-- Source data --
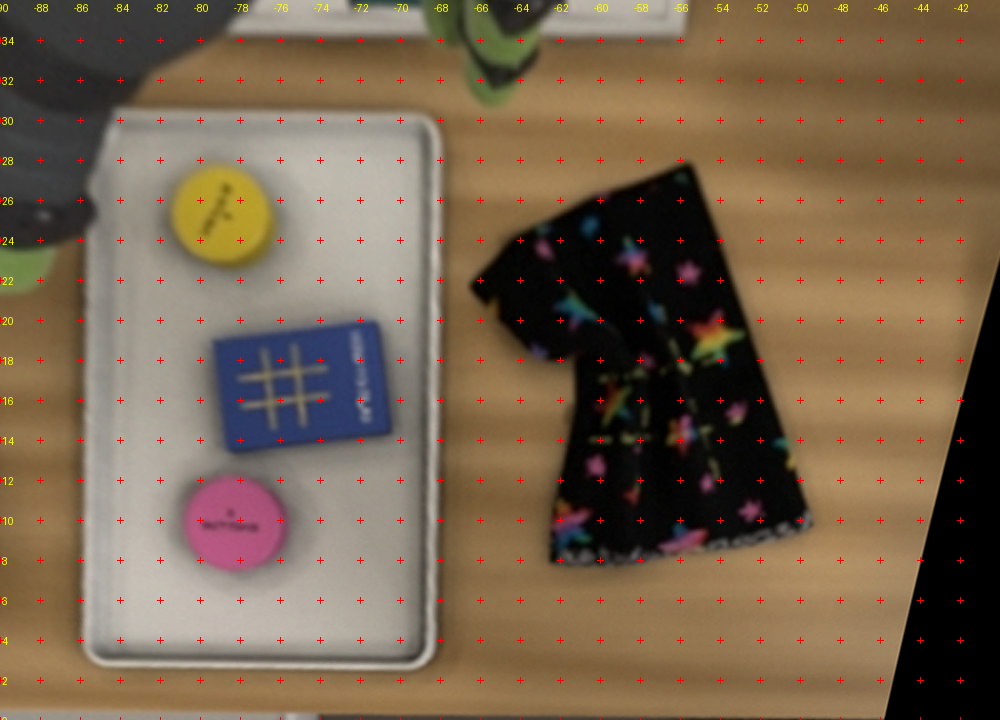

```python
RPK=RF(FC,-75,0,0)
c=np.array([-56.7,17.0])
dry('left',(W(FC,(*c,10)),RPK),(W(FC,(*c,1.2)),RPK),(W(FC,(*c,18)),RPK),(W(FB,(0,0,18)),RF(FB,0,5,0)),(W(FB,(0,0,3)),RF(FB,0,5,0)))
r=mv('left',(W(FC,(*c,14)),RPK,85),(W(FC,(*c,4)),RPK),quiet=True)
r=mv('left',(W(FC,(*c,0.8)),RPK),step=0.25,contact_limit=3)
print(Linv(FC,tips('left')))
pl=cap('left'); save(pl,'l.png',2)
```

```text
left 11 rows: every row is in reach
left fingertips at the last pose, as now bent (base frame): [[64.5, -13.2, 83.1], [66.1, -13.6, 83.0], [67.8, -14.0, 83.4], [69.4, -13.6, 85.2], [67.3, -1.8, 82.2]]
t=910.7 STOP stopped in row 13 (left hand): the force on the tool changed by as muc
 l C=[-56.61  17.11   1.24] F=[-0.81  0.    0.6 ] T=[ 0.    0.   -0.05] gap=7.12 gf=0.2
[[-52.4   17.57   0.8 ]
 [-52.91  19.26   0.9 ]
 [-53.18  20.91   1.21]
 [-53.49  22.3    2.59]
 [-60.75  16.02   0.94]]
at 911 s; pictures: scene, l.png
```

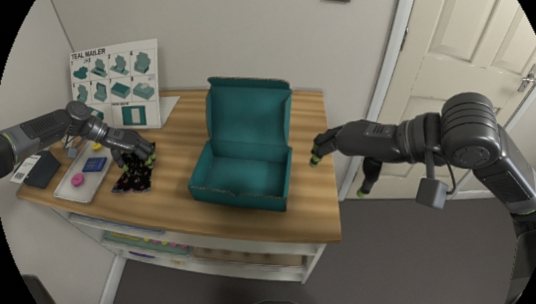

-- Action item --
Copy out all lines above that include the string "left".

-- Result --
dry('left',(W(FC,(*c,10)),RPK),(W(FC,(*c,1.2)),RPK),(W(FC,(*c,18)),RPK),(W(FB,(0,0,18)),RF(FB,0,5,0)),(W(FB,(0,0,3)),RF(FB,0,5,0)))
r=mv('left',(W(FC,(*c,14)),RPK,85),(W(FC,(*c,4)),RPK),quiet=True)
r=mv('left',(W(FC,(*c,0.8)),RPK),step=0.25,contact_limit=3)
print(Linv(FC,tips('left')))
pl=cap('left'); save(pl,'l.png',2)
left 11 rows: every row is in reach
left fingertips at the last pose, as now bent (base frame): [[64.5, -13.2, 83.1], [66.1, -13.6, 83.0], [67.8, -14.0, 83.4], [69.4, -13.6, 85.2], [67.3, -1.8, 82.2]]
t=910.7 STOP stopped in row 13 (left hand): the force on the tool changed by as muc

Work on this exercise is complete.